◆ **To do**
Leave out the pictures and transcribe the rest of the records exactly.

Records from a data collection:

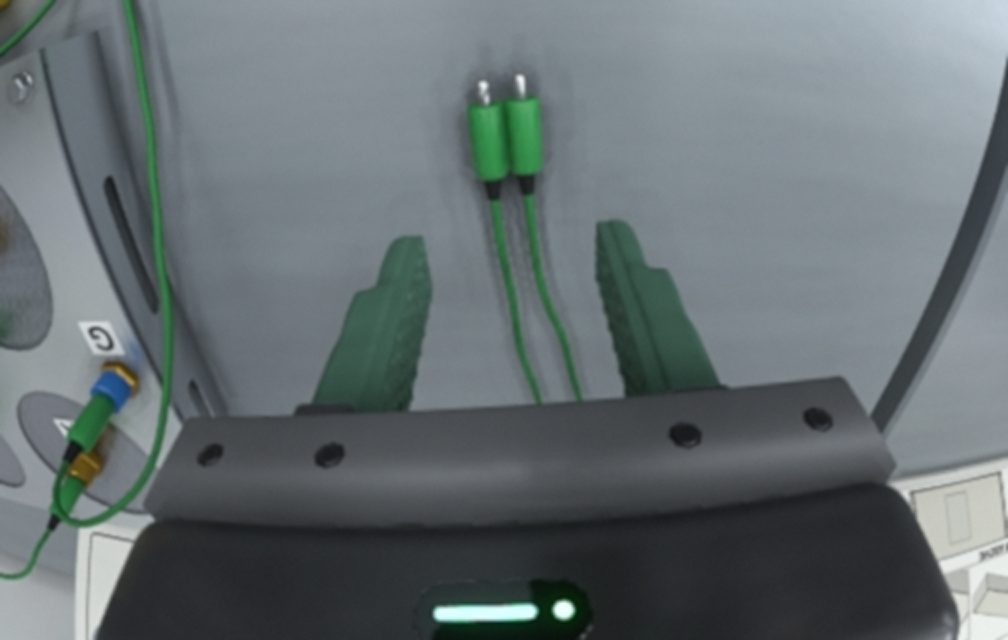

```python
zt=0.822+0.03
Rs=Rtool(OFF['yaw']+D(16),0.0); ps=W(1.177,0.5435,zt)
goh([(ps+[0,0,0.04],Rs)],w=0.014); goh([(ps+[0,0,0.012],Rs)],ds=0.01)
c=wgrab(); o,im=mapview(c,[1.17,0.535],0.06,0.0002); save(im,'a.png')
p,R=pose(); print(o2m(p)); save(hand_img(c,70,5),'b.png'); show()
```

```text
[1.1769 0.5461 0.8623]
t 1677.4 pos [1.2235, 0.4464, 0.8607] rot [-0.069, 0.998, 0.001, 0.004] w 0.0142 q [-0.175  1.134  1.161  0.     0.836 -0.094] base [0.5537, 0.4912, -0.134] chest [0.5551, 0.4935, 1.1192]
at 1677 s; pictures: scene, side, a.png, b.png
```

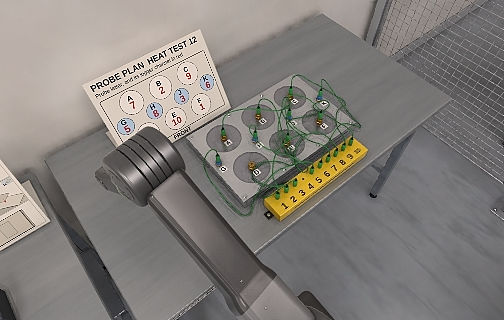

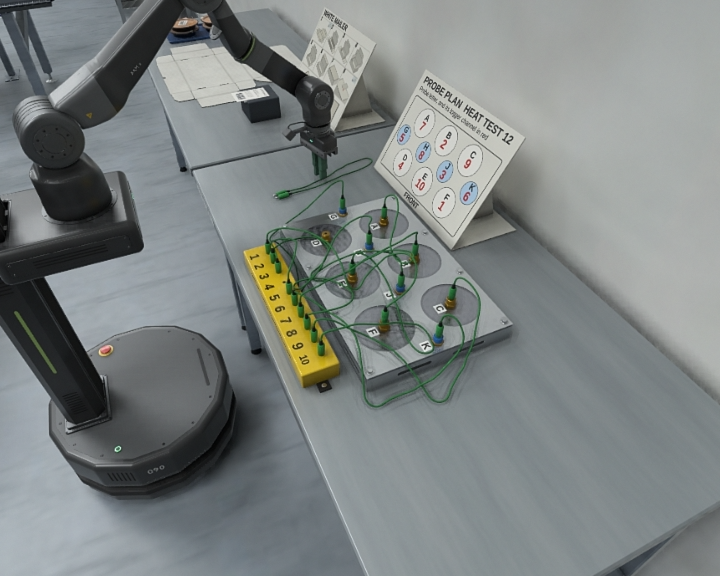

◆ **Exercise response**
```python
zt=0.822+0.03
Rs=Rtool(OFF['yaw']+D(16),0.0); ps=W(1.177,0.5435,zt)
goh([(ps+[0,0,0.04],Rs)],w=0.014); goh([(ps+[0,0,0.012],Rs)],ds=0.01)
c=wgrab(); o,im=mapview(c,[1.17,0.535],0.06,0.0002); save(im,'a.png')
p,R=pose(); print(o2m(p)); save(hand_img(c,70,5),'b.png'); show()
```

```text
[1.1769 0.5461 0.8623]
t 1677.4 pos [1.2235, 0.4464, 0.8607] rot [-0.069, 0.998, 0.001, 0.004] w 0.0142 q [-0.175  1.134  1.161  0.     0.836 -0.094] base [0.5537, 0.4912, -0.134] chest [0.5551, 0.4935, 1.1192]
at 1677 s; pictures: scene, side, a.png, b.png
```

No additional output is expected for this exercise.